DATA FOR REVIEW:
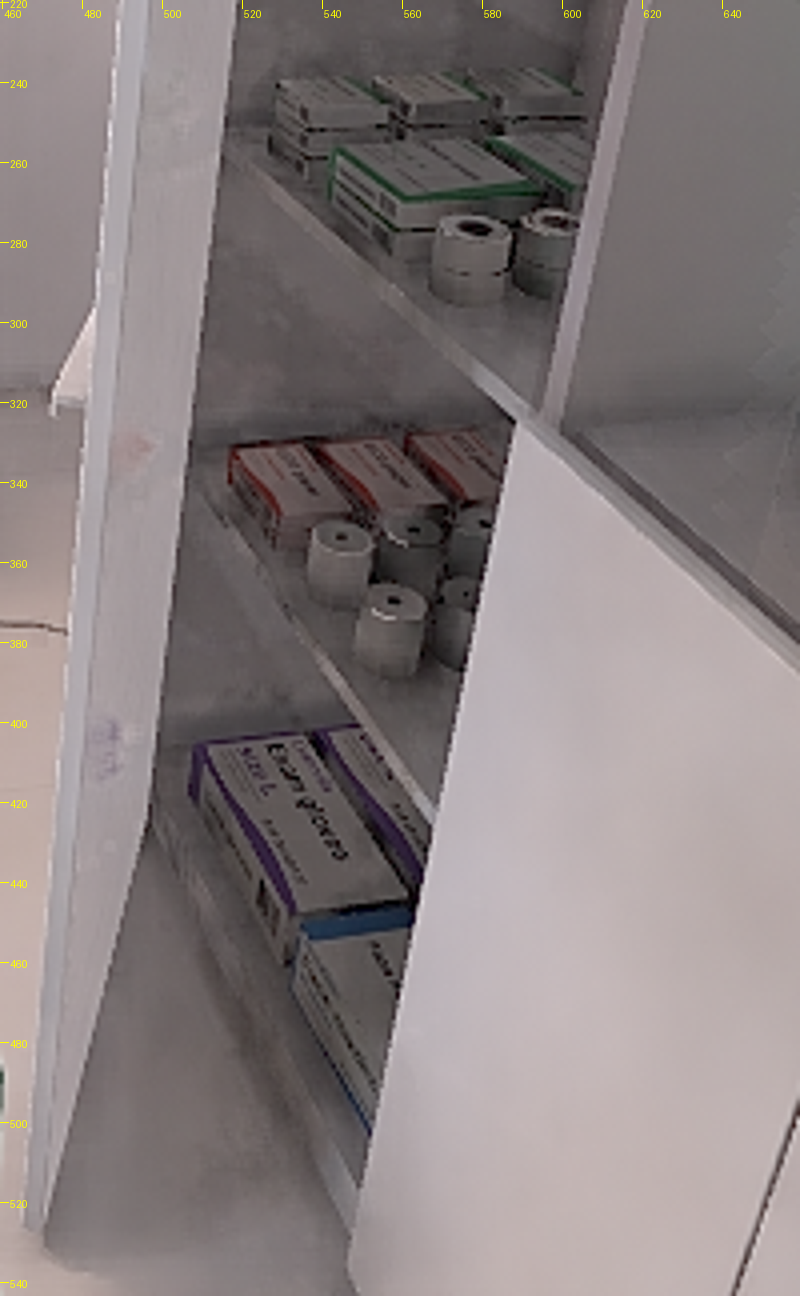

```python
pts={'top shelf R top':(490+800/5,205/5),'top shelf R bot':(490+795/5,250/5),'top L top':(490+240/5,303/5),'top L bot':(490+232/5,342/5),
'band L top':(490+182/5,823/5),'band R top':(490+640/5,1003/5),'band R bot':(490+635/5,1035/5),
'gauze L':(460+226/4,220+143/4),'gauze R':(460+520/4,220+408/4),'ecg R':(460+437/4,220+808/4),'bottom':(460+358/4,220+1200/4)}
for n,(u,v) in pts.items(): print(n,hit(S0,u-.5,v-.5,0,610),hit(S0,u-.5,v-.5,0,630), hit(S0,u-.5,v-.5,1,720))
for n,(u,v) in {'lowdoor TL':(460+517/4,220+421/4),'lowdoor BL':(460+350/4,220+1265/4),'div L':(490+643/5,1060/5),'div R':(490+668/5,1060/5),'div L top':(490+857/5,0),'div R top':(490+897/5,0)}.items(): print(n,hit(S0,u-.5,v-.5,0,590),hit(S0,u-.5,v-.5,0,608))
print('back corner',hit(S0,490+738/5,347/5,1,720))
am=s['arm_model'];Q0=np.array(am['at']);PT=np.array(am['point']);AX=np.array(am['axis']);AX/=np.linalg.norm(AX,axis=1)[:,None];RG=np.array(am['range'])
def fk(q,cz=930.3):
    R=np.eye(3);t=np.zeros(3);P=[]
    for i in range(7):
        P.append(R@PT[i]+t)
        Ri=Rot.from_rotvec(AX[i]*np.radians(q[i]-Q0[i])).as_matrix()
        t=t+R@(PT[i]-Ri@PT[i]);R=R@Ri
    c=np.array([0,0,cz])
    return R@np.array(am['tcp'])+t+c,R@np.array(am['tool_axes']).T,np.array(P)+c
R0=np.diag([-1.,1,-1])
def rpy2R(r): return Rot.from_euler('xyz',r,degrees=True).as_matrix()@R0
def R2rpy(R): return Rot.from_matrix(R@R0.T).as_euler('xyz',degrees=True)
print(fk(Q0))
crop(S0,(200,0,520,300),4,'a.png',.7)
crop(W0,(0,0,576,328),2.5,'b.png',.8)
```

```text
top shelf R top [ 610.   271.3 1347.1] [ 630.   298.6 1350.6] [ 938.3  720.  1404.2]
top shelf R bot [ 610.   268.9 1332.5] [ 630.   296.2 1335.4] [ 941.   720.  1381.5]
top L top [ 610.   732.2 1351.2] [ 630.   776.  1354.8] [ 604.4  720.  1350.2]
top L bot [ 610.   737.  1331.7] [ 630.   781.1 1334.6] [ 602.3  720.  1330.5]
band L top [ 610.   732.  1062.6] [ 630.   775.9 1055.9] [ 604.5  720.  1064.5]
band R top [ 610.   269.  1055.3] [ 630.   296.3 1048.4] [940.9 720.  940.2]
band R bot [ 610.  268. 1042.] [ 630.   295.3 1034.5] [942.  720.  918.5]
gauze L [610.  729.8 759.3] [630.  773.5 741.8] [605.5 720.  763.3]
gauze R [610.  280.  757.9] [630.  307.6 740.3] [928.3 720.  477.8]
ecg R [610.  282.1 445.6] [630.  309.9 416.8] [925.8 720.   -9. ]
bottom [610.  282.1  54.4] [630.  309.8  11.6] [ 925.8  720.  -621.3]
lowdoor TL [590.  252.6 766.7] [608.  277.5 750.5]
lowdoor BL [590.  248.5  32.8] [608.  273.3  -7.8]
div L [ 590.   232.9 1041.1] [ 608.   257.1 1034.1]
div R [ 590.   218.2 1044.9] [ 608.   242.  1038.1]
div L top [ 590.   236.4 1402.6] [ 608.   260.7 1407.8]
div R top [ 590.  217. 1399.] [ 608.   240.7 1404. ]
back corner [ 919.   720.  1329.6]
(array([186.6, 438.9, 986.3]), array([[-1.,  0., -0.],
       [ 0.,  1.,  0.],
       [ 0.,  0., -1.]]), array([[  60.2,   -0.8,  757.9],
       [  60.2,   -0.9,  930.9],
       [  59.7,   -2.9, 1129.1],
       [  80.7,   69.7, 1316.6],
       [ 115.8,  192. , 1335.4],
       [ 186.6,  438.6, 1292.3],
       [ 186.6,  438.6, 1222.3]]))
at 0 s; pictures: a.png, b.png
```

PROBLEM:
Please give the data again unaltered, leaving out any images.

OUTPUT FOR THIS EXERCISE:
```python
pts={'top shelf R top':(490+800/5,205/5),'top shelf R bot':(490+795/5,250/5),'top L top':(490+240/5,303/5),'top L bot':(490+232/5,342/5),
'band L top':(490+182/5,823/5),'band R top':(490+640/5,1003/5),'band R bot':(490+635/5,1035/5),
'gauze L':(460+226/4,220+143/4),'gauze R':(460+520/4,220+408/4),'ecg R':(460+437/4,220+808/4),'bottom':(460+358/4,220+1200/4)}
for n,(u,v) in pts.items(): print(n,hit(S0,u-.5,v-.5,0,610),hit(S0,u-.5,v-.5,0,630), hit(S0,u-.5,v-.5,1,720))
for n,(u,v) in {'lowdoor TL':(460+517/4,220+421/4),'lowdoor BL':(460+350/4,220+1265/4),'div L':(490+643/5,1060/5),'div R':(490+668/5,1060/5),'div L top':(490+857/5,0),'div R top':(490+897/5,0)}.items(): print(n,hit(S0,u-.5,v-.5,0,590),hit(S0,u-.5,v-.5,0,608))
print('back corner',hit(S0,490+738/5,347/5,1,720))
am=s['arm_model'];Q0=np.array(am['at']);PT=np.array(am['point']);AX=np.array(am['axis']);AX/=np.linalg.norm(AX,axis=1)[:,None];RG=np.array(am['range'])
def fk(q,cz=930.3):
    R=np.eye(3);t=np.zeros(3);P=[]
    for i in range(7):
        P.append(R@PT[i]+t)
        Ri=Rot.from_rotvec(AX[i]*np.radians(q[i]-Q0[i])).as_matrix()
        t=t+R@(PT[i]-Ri@PT[i]);R=R@Ri
    c=np.array([0,0,cz])
    return R@np.array(am['tcp'])+t+c,R@np.array(am['tool_axes']).T,np.array(P)+c
R0=np.diag([-1.,1,-1])
def rpy2R(r): return Rot.from_euler('xyz',r,degrees=True).as_matrix()@R0
def R2rpy(R): return Rot.from_matrix(R@R0.T).as_euler('xyz',degrees=True)
print(fk(Q0))
crop(S0,(200,0,520,300),4,'a.png',.7)
crop(W0,(0,0,576,328),2.5,'b.png',.8)
```

```text
top shelf R top [ 610.   271.3 1347.1] [ 630.   298.6 1350.6] [ 938.3  720.  1404.2]
top shelf R bot [ 610.   268.9 1332.5] [ 630.   296.2 1335.4] [ 941.   720.  1381.5]
top L top [ 610.   732.2 1351.2] [ 630.   776.  1354.8] [ 604.4  720.  1350.2]
top L bot [ 610.   737.  1331.7] [ 630.   781.1 1334.6] [ 602.3  720.  1330.5]
band L top [ 610.   732.  1062.6] [ 630.   775.9 1055.9] [ 604.5  720.  1064.5]
band R top [ 610.   269.  1055.3] [ 630.   296.3 1048.4] [940.9 720.  940.2]
band R bot [ 610.  268. 1042.] [ 630.   295.3 1034.5] [942.  720.  918.5]
gauze L [610.  729.8 759.3] [630.  773.5 741.8] [605.5 720.  763.3]
gauze R [610.  280.  757.9] [630.  307.6 740.3] [928.3 720.  477.8]
ecg R [610.  282.1 445.6] [630.  309.9 416.8] [925.8 720.   -9. ]
bottom [610.  282.1  54.4] [630.  309.8  11.6] [ 925.8  720.  -621.3]
lowdoor TL [590.  252.6 766.7] [608.  277.5 750.5]
lowdoor BL [590.  248.5  32.8] [608.  273.3  -7.8]
div L [ 590.   232.9 1041.1] [ 608.   257.1 1034.1]
div R [ 590.   218.2 1044.9] [ 608.   242.  1038.1]
div L top [ 590.   236.4 1402.6] [ 608.   260.7 1407.8]
div R top [ 590.  217. 1399.] [ 608.   240.7 1404. ]
back corner [ 919.   720.  1329.6]
(array([186.6, 438.9, 986.3]), array([[-1.,  0., -0.],
       [ 0.,  1.,  0.],
       [ 0.,  0., -1.]]), array([[  60.2,   -0.8,  757.9],
       [  60.2,   -0.9,  930.9],
       [  59.7,   -2.9, 1129.1],
       [  80.7,   69.7, 1316.6],
       [ 115.8,  192. , 1335.4],
       [ 186.6,  438.6, 1292.3],
       [ 186.6,  438.6, 1222.3]]))
at 0 s; pictures: a.png, b.png
```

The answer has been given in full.